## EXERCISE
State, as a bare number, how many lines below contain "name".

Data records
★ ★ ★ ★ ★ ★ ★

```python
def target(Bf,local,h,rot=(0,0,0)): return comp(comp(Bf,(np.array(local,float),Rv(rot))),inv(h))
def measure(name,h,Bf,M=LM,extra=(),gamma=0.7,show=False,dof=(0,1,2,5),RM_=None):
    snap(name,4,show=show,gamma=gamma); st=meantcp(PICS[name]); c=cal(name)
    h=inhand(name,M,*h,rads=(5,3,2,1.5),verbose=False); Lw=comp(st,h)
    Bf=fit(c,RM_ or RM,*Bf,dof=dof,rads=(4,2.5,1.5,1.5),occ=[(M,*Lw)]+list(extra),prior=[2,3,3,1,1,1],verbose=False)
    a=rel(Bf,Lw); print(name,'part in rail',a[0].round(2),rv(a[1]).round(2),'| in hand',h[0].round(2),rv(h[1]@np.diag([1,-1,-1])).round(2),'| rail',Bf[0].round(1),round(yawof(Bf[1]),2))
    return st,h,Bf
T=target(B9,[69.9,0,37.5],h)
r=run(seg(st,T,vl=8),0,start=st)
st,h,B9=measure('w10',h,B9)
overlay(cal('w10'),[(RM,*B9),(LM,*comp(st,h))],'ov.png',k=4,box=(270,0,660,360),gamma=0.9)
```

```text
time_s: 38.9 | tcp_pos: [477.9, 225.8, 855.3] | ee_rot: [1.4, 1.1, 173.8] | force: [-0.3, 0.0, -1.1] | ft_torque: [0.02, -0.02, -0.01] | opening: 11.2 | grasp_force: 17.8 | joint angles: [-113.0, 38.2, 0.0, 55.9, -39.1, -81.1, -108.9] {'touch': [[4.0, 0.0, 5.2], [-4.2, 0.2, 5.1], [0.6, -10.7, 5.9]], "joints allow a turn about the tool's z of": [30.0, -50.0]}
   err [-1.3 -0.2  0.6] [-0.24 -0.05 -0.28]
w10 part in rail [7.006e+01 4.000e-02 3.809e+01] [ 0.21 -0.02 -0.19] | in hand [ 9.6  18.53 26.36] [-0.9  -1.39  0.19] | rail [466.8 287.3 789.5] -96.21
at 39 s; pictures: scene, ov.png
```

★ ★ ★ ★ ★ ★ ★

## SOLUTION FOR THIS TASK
4